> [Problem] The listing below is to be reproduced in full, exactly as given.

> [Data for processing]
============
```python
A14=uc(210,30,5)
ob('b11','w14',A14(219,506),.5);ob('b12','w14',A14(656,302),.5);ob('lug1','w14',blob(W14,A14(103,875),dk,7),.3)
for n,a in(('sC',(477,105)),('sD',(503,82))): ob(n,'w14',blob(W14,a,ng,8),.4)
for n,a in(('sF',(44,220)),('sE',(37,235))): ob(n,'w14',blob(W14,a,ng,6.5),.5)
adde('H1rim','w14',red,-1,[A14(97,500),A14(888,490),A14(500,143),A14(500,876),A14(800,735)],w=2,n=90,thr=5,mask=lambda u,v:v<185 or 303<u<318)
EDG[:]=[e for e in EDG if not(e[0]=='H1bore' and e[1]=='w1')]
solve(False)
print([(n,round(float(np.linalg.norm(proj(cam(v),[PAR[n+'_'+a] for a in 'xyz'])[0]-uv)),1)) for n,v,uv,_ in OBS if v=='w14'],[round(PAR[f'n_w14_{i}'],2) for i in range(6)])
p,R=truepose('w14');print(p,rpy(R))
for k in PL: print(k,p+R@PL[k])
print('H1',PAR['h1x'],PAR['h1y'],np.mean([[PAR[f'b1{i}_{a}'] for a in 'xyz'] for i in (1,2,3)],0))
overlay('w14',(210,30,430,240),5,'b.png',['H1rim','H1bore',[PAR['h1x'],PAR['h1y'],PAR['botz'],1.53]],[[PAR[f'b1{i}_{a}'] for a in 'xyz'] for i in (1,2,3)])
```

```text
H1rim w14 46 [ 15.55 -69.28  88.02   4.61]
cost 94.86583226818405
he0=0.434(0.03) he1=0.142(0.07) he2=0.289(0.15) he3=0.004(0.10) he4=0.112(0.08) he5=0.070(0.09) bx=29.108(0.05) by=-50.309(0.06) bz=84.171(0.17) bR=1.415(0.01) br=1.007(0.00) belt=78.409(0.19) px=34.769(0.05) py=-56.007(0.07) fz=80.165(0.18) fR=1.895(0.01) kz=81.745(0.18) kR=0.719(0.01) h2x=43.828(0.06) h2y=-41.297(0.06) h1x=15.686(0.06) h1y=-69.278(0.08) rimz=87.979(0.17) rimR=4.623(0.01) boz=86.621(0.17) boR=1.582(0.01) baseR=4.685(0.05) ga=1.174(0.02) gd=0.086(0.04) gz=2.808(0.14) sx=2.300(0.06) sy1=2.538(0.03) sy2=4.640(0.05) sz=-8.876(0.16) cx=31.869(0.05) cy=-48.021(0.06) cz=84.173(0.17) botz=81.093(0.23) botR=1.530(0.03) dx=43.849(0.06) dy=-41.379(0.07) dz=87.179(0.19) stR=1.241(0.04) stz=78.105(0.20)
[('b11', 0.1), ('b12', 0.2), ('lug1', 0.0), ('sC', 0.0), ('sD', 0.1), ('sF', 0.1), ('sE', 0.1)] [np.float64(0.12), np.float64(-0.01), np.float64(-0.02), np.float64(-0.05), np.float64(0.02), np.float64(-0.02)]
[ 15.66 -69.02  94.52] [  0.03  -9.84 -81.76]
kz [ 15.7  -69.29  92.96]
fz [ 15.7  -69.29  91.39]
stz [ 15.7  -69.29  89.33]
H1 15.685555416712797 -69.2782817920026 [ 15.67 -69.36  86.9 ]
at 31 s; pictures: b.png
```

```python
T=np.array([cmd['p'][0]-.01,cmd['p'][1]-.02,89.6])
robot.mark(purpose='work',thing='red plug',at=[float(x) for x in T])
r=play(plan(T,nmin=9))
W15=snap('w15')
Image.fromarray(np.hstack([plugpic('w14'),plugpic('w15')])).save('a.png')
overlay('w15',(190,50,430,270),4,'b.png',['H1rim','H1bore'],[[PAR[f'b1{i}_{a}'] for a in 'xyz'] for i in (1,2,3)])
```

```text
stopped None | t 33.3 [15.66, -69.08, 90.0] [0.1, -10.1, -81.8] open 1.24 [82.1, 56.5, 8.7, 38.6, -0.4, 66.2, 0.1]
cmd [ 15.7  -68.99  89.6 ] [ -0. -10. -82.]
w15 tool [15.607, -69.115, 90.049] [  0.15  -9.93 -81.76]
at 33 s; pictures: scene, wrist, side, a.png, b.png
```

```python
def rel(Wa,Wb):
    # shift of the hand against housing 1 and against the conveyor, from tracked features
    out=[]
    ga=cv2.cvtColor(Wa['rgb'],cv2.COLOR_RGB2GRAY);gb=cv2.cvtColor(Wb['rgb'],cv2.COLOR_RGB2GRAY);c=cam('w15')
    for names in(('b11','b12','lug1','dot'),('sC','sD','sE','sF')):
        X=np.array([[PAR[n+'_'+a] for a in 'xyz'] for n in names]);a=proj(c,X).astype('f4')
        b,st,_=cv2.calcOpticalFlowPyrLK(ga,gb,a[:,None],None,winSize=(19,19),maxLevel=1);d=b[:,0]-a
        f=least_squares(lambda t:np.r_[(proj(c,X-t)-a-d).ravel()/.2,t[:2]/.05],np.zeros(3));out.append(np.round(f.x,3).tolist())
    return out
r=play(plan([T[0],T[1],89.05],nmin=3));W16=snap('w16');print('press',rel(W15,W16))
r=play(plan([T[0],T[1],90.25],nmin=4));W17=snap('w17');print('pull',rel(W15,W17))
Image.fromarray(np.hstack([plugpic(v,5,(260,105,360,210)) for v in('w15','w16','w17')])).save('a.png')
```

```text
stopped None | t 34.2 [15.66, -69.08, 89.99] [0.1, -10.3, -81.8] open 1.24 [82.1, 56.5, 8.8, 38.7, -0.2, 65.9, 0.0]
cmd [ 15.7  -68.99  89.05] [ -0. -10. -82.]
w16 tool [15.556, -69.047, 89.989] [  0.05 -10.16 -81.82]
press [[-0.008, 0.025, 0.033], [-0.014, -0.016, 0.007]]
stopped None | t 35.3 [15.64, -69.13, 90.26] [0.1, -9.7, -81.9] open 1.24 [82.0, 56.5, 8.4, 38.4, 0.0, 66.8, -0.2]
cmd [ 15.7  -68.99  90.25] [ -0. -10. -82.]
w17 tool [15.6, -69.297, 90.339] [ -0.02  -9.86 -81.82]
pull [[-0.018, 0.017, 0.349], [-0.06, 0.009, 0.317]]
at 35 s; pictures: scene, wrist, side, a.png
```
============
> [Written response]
```python
A14=uc(210,30,5)
ob('b11','w14',A14(219,506),.5);ob('b12','w14',A14(656,302),.5);ob('lug1','w14',blob(W14,A14(103,875),dk,7),.3)
for n,a in(('sC',(477,105)),('sD',(503,82))): ob(n,'w14',blob(W14,a,ng,8),.4)
for n,a in(('sF',(44,220)),('sE',(37,235))): ob(n,'w14',blob(W14,a,ng,6.5),.5)
adde('H1rim','w14',red,-1,[A14(97,500),A14(888,490),A14(500,143),A14(500,876),A14(800,735)],w=2,n=90,thr=5,mask=lambda u,v:v<185 or 303<u<318)
EDG[:]=[e for e in EDG if not(e[0]=='H1bore' and e[1]=='w1')]
solve(False)
print([(n,round(float(np.linalg.norm(proj(cam(v),[PAR[n+'_'+a] for a in 'xyz'])[0]-uv)),1)) for n,v,uv,_ in OBS if v=='w14'],[round(PAR[f'n_w14_{i}'],2) for i in range(6)])
p,R=truepose('w14');print(p,rpy(R))
for k in PL: print(k,p+R@PL[k])
print('H1',PAR['h1x'],PAR['h1y'],np.mean([[PAR[f'b1{i}_{a}'] for a in 'xyz'] for i in (1,2,3)],0))
overlay('w14',(210,30,430,240),5,'b.png',['H1rim','H1bore',[PAR['h1x'],PAR['h1y'],PAR['botz'],1.53]],[[PAR[f'b1{i}_{a}'] for a in 'xyz'] for i in (1,2,3)])
```

```text
H1rim w14 46 [ 15.55 -69.28  88.02   4.61]
cost 94.86583226818405
he0=0.434(0.03) he1=0.142(0.07) he2=0.289(0.15) he3=0.004(0.10) he4=0.112(0.08) he5=0.070(0.09) bx=29.108(0.05) by=-50.309(0.06) bz=84.171(0.17) bR=1.415(0.01) br=1.007(0.00) belt=78.409(0.19) px=34.769(0.05) py=-56.007(0.07) fz=80.165(0.18) fR=1.895(0.01) kz=81.745(0.18) kR=0.719(0.01) h2x=43.828(0.06) h2y=-41.297(0.06) h1x=15.686(0.06) h1y=-69.278(0.08) rimz=87.979(0.17) rimR=4.623(0.01) boz=86.621(0.17) boR=1.582(0.01) baseR=4.685(0.05) ga=1.174(0.02) gd=0.086(0.04) gz=2.808(0.14) sx=2.300(0.06) sy1=2.538(0.03) sy2=4.640(0.05) sz=-8.876(0.16) cx=31.869(0.05) cy=-48.021(0.06) cz=84.173(0.17) botz=81.093(0.23) botR=1.530(0.03) dx=43.849(0.06) dy=-41.379(0.07) dz=87.179(0.19) stR=1.241(0.04) stz=78.105(0.20)
[('b11', 0.1), ('b12', 0.2), ('lug1', 0.0), ('sC', 0.0), ('sD', 0.1), ('sF', 0.1), ('sE', 0.1)] [np.float64(0.12), np.float64(-0.01), np.float64(-0.02), np.float64(-0.05), np.float64(0.02), np.float64(-0.02)]
[ 15.66 -69.02  94.52] [  0.03  -9.84 -81.76]
kz [ 15.7  -69.29  92.96]
fz [ 15.7  -69.29  91.39]
stz [ 15.7  -69.29  89.33]
H1 15.685555416712797 -69.2782817920026 [ 15.67 -69.36  86.9 ]
at 31 s; pictures: b.png
```

```python
T=np.array([cmd['p'][0]-.01,cmd['p'][1]-.02,89.6])
robot.mark(purpose='work',thing='red plug',at=[float(x) for x in T])
r=play(plan(T,nmin=9))
W15=snap('w15')
Image.fromarray(np.hstack([plugpic('w14'),plugpic('w15')])).save('a.png')
overlay('w15',(190,50,430,270),4,'b.png',['H1rim','H1bore'],[[PAR[f'b1{i}_{a}'] for a in 'xyz'] for i in (1,2,3)])
```

```text
stopped None | t 33.3 [15.66, -69.08, 90.0] [0.1, -10.1, -81.8] open 1.24 [82.1, 56.5, 8.7, 38.6, -0.4, 66.2, 0.1]
cmd [ 15.7  -68.99  89.6 ] [ -0. -10. -82.]
w15 tool [15.607, -69.115, 90.049] [  0.15  -9.93 -81.76]
at 33 s; pictures: scene, wrist, side, a.png, b.png
```

```python
def rel(Wa,Wb):
    # shift of the hand against housing 1 and against the conveyor, from tracked features
    out=[]
    ga=cv2.cvtColor(Wa['rgb'],cv2.COLOR_RGB2GRAY);gb=cv2.cvtColor(Wb['rgb'],cv2.COLOR_RGB2GRAY);c=cam('w15')
    for names in(('b11','b12','lug1','dot'),('sC','sD','sE','sF')):
        X=np.array([[PAR[n+'_'+a] for a in 'xyz'] for n in names]);a=proj(c,X).astype('f4')
        b,st,_=cv2.calcOpticalFlowPyrLK(ga,gb,a[:,None],None,winSize=(19,19),maxLevel=1);d=b[:,0]-a
        f=least_squares(lambda t:np.r_[(proj(c,X-t)-a-d).ravel()/.2,t[:2]/.05],np.zeros(3));out.append(np.round(f.x,3).tolist())
    return out
r=play(plan([T[0],T[1],89.05],nmin=3));W16=snap('w16');print('press',rel(W15,W16))
r=play(plan([T[0],T[1],90.25],nmin=4));W17=snap('w17');print('pull',rel(W15,W17))
Image.fromarray(np.hstack([plugpic(v,5,(260,105,360,210)) for v in('w15','w16','w17')])).save('a.png')
```

```text
stopped None | t 34.2 [15.66, -69.08, 89.99] [0.1, -10.3, -81.8] open 1.24 [82.1, 56.5, 8.8, 38.7, -0.2, 65.9, 0.0]
cmd [ 15.7  -68.99  89.05] [ -0. -10. -82.]
w16 tool [15.556, -69.047, 89.989] [  0.05 -10.16 -81.82]
press [[-0.008, 0.025, 0.033], [-0.014, -0.016, 0.007]]
stopped None | t 35.3 [15.64, -69.13, 90.26] [0.1, -9.7, -81.9] open 1.24 [82.0, 56.5, 8.4, 38.4, 0.0, 66.8, -0.2]
cmd [ 15.7  -68.99  90.25] [ -0. -10. -82.]
w17 tool [15.6, -69.297, 90.339] [ -0.02  -9.86 -81.82]
pull [[-0.018, 0.017, 0.349], [-0.06, 0.009, 0.317]]
at 35 s; pictures: scene, wrist, side, a.png
```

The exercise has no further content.